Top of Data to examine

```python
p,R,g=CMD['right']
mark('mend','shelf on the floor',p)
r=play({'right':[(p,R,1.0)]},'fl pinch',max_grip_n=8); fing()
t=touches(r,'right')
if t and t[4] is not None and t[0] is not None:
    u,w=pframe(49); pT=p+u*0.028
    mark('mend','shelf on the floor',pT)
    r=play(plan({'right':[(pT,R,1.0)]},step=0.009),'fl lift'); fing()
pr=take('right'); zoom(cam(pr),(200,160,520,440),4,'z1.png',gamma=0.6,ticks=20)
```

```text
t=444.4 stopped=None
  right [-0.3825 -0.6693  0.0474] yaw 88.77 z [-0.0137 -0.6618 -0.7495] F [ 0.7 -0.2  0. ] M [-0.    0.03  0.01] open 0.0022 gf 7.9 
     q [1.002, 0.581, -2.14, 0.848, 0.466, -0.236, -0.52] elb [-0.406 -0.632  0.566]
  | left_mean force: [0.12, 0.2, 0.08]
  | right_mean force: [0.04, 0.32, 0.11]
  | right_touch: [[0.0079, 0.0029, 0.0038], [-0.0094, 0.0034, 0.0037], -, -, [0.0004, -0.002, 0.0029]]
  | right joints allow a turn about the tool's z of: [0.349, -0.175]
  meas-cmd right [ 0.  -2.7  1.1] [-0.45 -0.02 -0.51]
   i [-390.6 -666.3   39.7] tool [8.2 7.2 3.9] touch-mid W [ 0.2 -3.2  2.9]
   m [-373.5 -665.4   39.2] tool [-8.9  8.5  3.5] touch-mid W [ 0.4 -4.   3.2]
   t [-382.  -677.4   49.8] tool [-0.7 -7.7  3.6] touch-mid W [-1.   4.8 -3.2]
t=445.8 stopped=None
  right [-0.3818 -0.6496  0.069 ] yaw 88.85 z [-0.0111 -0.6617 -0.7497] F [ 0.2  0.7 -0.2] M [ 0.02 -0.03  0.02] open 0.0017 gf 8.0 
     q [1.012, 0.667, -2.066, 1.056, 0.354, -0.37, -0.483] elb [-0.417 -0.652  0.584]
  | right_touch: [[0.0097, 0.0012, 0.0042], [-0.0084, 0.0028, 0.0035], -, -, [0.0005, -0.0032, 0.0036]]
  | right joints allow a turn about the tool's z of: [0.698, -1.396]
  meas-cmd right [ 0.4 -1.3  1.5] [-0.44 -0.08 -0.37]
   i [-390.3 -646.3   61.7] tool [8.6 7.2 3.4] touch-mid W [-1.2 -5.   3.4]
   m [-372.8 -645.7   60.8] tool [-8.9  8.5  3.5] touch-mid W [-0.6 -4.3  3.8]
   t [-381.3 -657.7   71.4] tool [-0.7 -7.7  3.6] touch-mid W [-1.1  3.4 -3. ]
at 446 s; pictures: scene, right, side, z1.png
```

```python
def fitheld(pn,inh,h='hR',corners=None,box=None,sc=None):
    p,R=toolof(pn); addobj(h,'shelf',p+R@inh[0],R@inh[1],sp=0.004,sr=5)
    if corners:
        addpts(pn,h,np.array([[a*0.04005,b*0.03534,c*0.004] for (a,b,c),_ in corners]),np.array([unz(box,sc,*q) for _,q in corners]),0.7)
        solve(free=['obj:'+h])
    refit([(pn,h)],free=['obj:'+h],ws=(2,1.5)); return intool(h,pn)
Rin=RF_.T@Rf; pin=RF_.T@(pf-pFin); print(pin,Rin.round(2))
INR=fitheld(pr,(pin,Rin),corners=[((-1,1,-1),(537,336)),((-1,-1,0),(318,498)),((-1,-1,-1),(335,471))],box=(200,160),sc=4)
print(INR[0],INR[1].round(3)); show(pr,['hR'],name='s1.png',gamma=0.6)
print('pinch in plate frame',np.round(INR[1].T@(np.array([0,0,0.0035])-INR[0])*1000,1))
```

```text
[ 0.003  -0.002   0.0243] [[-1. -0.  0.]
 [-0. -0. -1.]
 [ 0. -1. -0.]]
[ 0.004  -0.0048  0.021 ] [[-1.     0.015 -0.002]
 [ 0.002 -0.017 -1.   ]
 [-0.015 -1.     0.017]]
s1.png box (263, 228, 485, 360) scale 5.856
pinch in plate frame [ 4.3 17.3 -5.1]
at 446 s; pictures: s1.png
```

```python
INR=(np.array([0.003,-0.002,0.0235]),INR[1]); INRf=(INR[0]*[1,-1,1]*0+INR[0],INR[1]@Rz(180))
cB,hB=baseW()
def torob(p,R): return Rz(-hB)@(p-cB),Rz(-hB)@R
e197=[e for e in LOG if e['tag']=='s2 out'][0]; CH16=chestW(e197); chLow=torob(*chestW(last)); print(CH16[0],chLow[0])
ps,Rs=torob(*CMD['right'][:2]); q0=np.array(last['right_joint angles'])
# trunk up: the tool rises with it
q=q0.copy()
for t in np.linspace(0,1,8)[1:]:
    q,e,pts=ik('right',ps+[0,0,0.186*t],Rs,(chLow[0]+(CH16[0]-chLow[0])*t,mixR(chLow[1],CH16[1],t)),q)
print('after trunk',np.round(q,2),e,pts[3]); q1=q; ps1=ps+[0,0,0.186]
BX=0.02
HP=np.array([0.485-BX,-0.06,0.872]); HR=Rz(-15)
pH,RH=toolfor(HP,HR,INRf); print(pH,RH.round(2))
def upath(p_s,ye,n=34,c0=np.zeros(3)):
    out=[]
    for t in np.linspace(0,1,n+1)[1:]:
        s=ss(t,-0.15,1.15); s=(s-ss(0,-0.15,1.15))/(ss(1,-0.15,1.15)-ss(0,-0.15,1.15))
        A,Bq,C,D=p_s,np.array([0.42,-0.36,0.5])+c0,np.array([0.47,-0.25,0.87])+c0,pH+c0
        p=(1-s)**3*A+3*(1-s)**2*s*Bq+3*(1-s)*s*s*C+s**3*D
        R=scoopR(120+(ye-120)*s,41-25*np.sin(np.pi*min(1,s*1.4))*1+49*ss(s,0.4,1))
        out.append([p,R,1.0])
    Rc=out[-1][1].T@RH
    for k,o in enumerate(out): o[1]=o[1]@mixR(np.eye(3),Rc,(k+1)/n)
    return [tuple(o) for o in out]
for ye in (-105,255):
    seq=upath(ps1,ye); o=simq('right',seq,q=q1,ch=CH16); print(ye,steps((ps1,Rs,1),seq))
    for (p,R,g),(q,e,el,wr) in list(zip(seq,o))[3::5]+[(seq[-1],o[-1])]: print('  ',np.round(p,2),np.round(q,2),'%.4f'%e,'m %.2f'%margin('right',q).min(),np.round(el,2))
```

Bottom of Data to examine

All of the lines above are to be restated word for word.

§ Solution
```python
p,R,g=CMD['right']
mark('mend','shelf on the floor',p)
r=play({'right':[(p,R,1.0)]},'fl pinch',max_grip_n=8); fing()
t=touches(r,'right')
if t and t[4] is not None and t[0] is not None:
    u,w=pframe(49); pT=p+u*0.028
    mark('mend','shelf on the floor',pT)
    r=play(plan({'right':[(pT,R,1.0)]},step=0.009),'fl lift'); fing()
pr=take('right'); zoom(cam(pr),(200,160,520,440),4,'z1.png',gamma=0.6,ticks=20)
```

```text
t=444.4 stopped=None
  right [-0.3825 -0.6693  0.0474] yaw 88.77 z [-0.0137 -0.6618 -0.7495] F [ 0.7 -0.2  0. ] M [-0.    0.03  0.01] open 0.0022 gf 7.9 
     q [1.002, 0.581, -2.14, 0.848, 0.466, -0.236, -0.52] elb [-0.406 -0.632  0.566]
  | left_mean force: [0.12, 0.2, 0.08]
  | right_mean force: [0.04, 0.32, 0.11]
  | right_touch: [[0.0079, 0.0029, 0.0038], [-0.0094, 0.0034, 0.0037], -, -, [0.0004, -0.002, 0.0029]]
  | right joints allow a turn about the tool's z of: [0.349, -0.175]
  meas-cmd right [ 0.  -2.7  1.1] [-0.45 -0.02 -0.51]
   i [-390.6 -666.3   39.7] tool [8.2 7.2 3.9] touch-mid W [ 0.2 -3.2  2.9]
   m [-373.5 -665.4   39.2] tool [-8.9  8.5  3.5] touch-mid W [ 0.4 -4.   3.2]
   t [-382.  -677.4   49.8] tool [-0.7 -7.7  3.6] touch-mid W [-1.   4.8 -3.2]
t=445.8 stopped=None
  right [-0.3818 -0.6496  0.069 ] yaw 88.85 z [-0.0111 -0.6617 -0.7497] F [ 0.2  0.7 -0.2] M [ 0.02 -0.03  0.02] open 0.0017 gf 8.0 
     q [1.012, 0.667, -2.066, 1.056, 0.354, -0.37, -0.483] elb [-0.417 -0.652  0.584]
  | right_touch: [[0.0097, 0.0012, 0.0042], [-0.0084, 0.0028, 0.0035], -, -, [0.0005, -0.0032, 0.0036]]
  | right joints allow a turn about the tool's z of: [0.698, -1.396]
  meas-cmd right [ 0.4 -1.3  1.5] [-0.44 -0.08 -0.37]
   i [-390.3 -646.3   61.7] tool [8.6 7.2 3.4] touch-mid W [-1.2 -5.   3.4]
   m [-372.8 -645.7   60.8] tool [-8.9  8.5  3.5] touch-mid W [-0.6 -4.3  3.8]
   t [-381.3 -657.7   71.4] tool [-0.7 -7.7  3.6] touch-mid W [-1.1  3.4 -3. ]
at 446 s; pictures: scene, right, side, z1.png
```

```python
def fitheld(pn,inh,h='hR',corners=None,box=None,sc=None):
    p,R=toolof(pn); addobj(h,'shelf',p+R@inh[0],R@inh[1],sp=0.004,sr=5)
    if corners:
        addpts(pn,h,np.array([[a*0.04005,b*0.03534,c*0.004] for (a,b,c),_ in corners]),np.array([unz(box,sc,*q) for _,q in corners]),0.7)
        solve(free=['obj:'+h])
    refit([(pn,h)],free=['obj:'+h],ws=(2,1.5)); return intool(h,pn)
Rin=RF_.T@Rf; pin=RF_.T@(pf-pFin); print(pin,Rin.round(2))
INR=fitheld(pr,(pin,Rin),corners=[((-1,1,-1),(537,336)),((-1,-1,0),(318,498)),((-1,-1,-1),(335,471))],box=(200,160),sc=4)
print(INR[0],INR[1].round(3)); show(pr,['hR'],name='s1.png',gamma=0.6)
print('pinch in plate frame',np.round(INR[1].T@(np.array([0,0,0.0035])-INR[0])*1000,1))
```

```text
[ 0.003  -0.002   0.0243] [[-1. -0.  0.]
 [-0. -0. -1.]
 [ 0. -1. -0.]]
[ 0.004  -0.0048  0.021 ] [[-1.     0.015 -0.002]
 [ 0.002 -0.017 -1.   ]
 [-0.015 -1.     0.017]]
s1.png box (263, 228, 485, 360) scale 5.856
pinch in plate frame [ 4.3 17.3 -5.1]
at 446 s; pictures: s1.png
```

```python
INR=(np.array([0.003,-0.002,0.0235]),INR[1]); INRf=(INR[0]*[1,-1,1]*0+INR[0],INR[1]@Rz(180))
cB,hB=baseW()
def torob(p,R): return Rz(-hB)@(p-cB),Rz(-hB)@R
e197=[e for e in LOG if e['tag']=='s2 out'][0]; CH16=chestW(e197); chLow=torob(*chestW(last)); print(CH16[0],chLow[0])
ps,Rs=torob(*CMD['right'][:2]); q0=np.array(last['right_joint angles'])
# trunk up: the tool rises with it
q=q0.copy()
for t in np.linspace(0,1,8)[1:]:
    q,e,pts=ik('right',ps+[0,0,0.186*t],Rs,(chLow[0]+(CH16[0]-chLow[0])*t,mixR(chLow[1],CH16[1],t)),q)
print('after trunk',np.round(q,2),e,pts[3]); q1=q; ps1=ps+[0,0,0.186]
BX=0.02
HP=np.array([0.485-BX,-0.06,0.872]); HR=Rz(-15)
pH,RH=toolfor(HP,HR,INRf); print(pH,RH.round(2))
def upath(p_s,ye,n=34,c0=np.zeros(3)):
    out=[]
    for t in np.linspace(0,1,n+1)[1:]:
        s=ss(t,-0.15,1.15); s=(s-ss(0,-0.15,1.15))/(ss(1,-0.15,1.15)-ss(0,-0.15,1.15))
        A,Bq,C,D=p_s,np.array([0.42,-0.36,0.5])+c0,np.array([0.47,-0.25,0.87])+c0,pH+c0
        p=(1-s)**3*A+3*(1-s)**2*s*Bq+3*(1-s)*s*s*C+s**3*D
        R=scoopR(120+(ye-120)*s,41-25*np.sin(np.pi*min(1,s*1.4))*1+49*ss(s,0.4,1))
        out.append([p,R,1.0])
    Rc=out[-1][1].T@RH
    for k,o in enumerate(out): o[1]=o[1]@mixR(np.eye(3),Rc,(k+1)/n)
    return [tuple(o) for o in out]
for ye in (-105,255):
    seq=upath(ps1,ye); o=simq('right',seq,q=q1,ch=CH16); print(ye,steps((ps1,Rs,1),seq))
    for (p,R,g),(q,e,el,wr) in list(zip(seq,o))[3::5]+[(seq[-1],o[-1])]: print('  ',np.round(p,2),np.round(q,2),'%.4f'%e,'m %.2f'%margin('right',q).min(),np.round(el,2))
```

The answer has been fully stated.